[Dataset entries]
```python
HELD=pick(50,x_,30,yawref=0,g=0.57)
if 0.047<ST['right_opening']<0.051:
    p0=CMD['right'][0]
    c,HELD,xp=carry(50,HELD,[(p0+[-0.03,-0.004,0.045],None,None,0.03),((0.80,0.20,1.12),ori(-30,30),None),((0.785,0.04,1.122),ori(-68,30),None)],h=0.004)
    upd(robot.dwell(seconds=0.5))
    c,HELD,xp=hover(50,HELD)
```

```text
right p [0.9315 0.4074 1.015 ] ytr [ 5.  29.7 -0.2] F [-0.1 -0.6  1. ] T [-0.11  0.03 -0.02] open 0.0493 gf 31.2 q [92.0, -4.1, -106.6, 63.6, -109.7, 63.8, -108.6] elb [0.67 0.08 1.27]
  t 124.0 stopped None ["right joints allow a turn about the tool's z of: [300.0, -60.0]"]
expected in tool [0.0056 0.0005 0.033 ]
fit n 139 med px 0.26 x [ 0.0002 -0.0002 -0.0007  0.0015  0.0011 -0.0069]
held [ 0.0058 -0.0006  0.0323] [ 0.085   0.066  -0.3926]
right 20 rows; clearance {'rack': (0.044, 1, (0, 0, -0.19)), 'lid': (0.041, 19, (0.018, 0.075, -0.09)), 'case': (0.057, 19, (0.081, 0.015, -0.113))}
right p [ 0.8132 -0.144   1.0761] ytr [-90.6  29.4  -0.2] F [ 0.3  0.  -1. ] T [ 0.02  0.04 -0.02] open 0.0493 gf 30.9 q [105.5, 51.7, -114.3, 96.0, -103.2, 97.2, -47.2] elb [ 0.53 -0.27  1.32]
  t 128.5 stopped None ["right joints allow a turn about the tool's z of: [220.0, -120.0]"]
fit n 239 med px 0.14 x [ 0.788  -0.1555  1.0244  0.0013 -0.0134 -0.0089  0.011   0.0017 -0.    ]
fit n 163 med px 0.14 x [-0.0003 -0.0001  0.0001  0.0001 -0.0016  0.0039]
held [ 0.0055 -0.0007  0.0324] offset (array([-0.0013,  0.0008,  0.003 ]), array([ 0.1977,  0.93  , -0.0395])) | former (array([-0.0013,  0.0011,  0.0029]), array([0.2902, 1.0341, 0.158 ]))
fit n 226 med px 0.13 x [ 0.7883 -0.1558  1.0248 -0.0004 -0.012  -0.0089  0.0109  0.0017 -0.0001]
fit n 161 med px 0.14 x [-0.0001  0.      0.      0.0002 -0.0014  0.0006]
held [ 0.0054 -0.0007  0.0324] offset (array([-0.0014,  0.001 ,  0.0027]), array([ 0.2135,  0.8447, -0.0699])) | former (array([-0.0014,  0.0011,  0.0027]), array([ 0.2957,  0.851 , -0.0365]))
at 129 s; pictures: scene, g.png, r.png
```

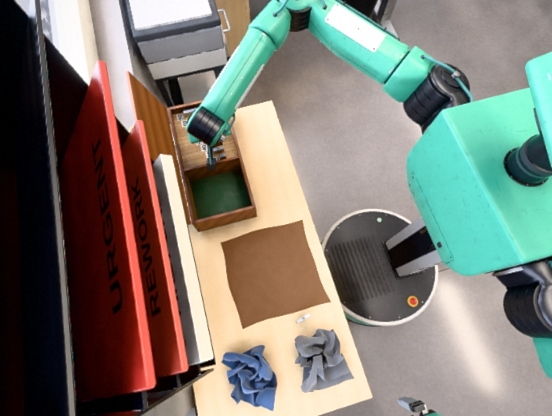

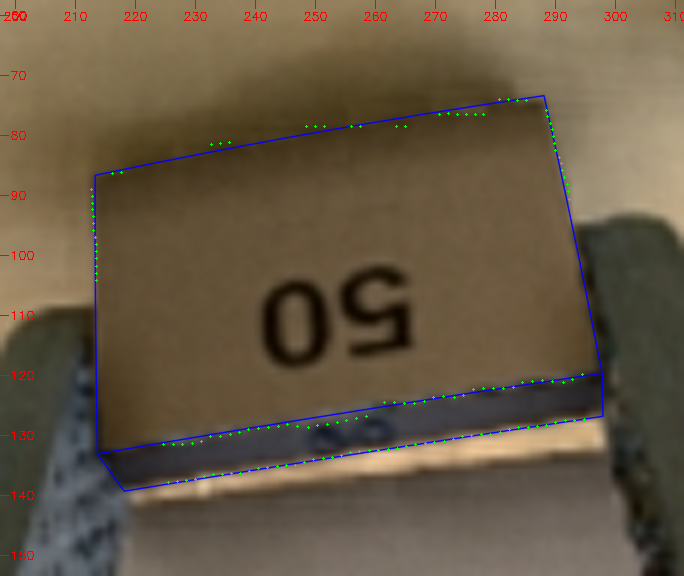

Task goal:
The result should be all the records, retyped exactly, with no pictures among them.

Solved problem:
```python
HELD=pick(50,x_,30,yawref=0,g=0.57)
if 0.047<ST['right_opening']<0.051:
    p0=CMD['right'][0]
    c,HELD,xp=carry(50,HELD,[(p0+[-0.03,-0.004,0.045],None,None,0.03),((0.80,0.20,1.12),ori(-30,30),None),((0.785,0.04,1.122),ori(-68,30),None)],h=0.004)
    upd(robot.dwell(seconds=0.5))
    c,HELD,xp=hover(50,HELD)
```

```text
right p [0.9315 0.4074 1.015 ] ytr [ 5.  29.7 -0.2] F [-0.1 -0.6  1. ] T [-0.11  0.03 -0.02] open 0.0493 gf 31.2 q [92.0, -4.1, -106.6, 63.6, -109.7, 63.8, -108.6] elb [0.67 0.08 1.27]
  t 124.0 stopped None ["right joints allow a turn about the tool's z of: [300.0, -60.0]"]
expected in tool [0.0056 0.0005 0.033 ]
fit n 139 med px 0.26 x [ 0.0002 -0.0002 -0.0007  0.0015  0.0011 -0.0069]
held [ 0.0058 -0.0006  0.0323] [ 0.085   0.066  -0.3926]
right 20 rows; clearance {'rack': (0.044, 1, (0, 0, -0.19)), 'lid': (0.041, 19, (0.018, 0.075, -0.09)), 'case': (0.057, 19, (0.081, 0.015, -0.113))}
right p [ 0.8132 -0.144   1.0761] ytr [-90.6  29.4  -0.2] F [ 0.3  0.  -1. ] T [ 0.02  0.04 -0.02] open 0.0493 gf 30.9 q [105.5, 51.7, -114.3, 96.0, -103.2, 97.2, -47.2] elb [ 0.53 -0.27  1.32]
  t 128.5 stopped None ["right joints allow a turn about the tool's z of: [220.0, -120.0]"]
fit n 239 med px 0.14 x [ 0.788  -0.1555  1.0244  0.0013 -0.0134 -0.0089  0.011   0.0017 -0.    ]
fit n 163 med px 0.14 x [-0.0003 -0.0001  0.0001  0.0001 -0.0016  0.0039]
held [ 0.0055 -0.0007  0.0324] offset (array([-0.0013,  0.0008,  0.003 ]), array([ 0.1977,  0.93  , -0.0395])) | former (array([-0.0013,  0.0011,  0.0029]), array([0.2902, 1.0341, 0.158 ]))
fit n 226 med px 0.13 x [ 0.7883 -0.1558  1.0248 -0.0004 -0.012  -0.0089  0.0109  0.0017 -0.0001]
fit n 161 med px 0.14 x [-0.0001  0.      0.      0.0002 -0.0014  0.0006]
held [ 0.0054 -0.0007  0.0324] offset (array([-0.0014,  0.001 ,  0.0027]), array([ 0.2135,  0.8447, -0.0699])) | former (array([-0.0014,  0.0011,  0.0027]), array([ 0.2957,  0.851 , -0.0365]))
at 129 s; pictures: scene, g.png, r.png
```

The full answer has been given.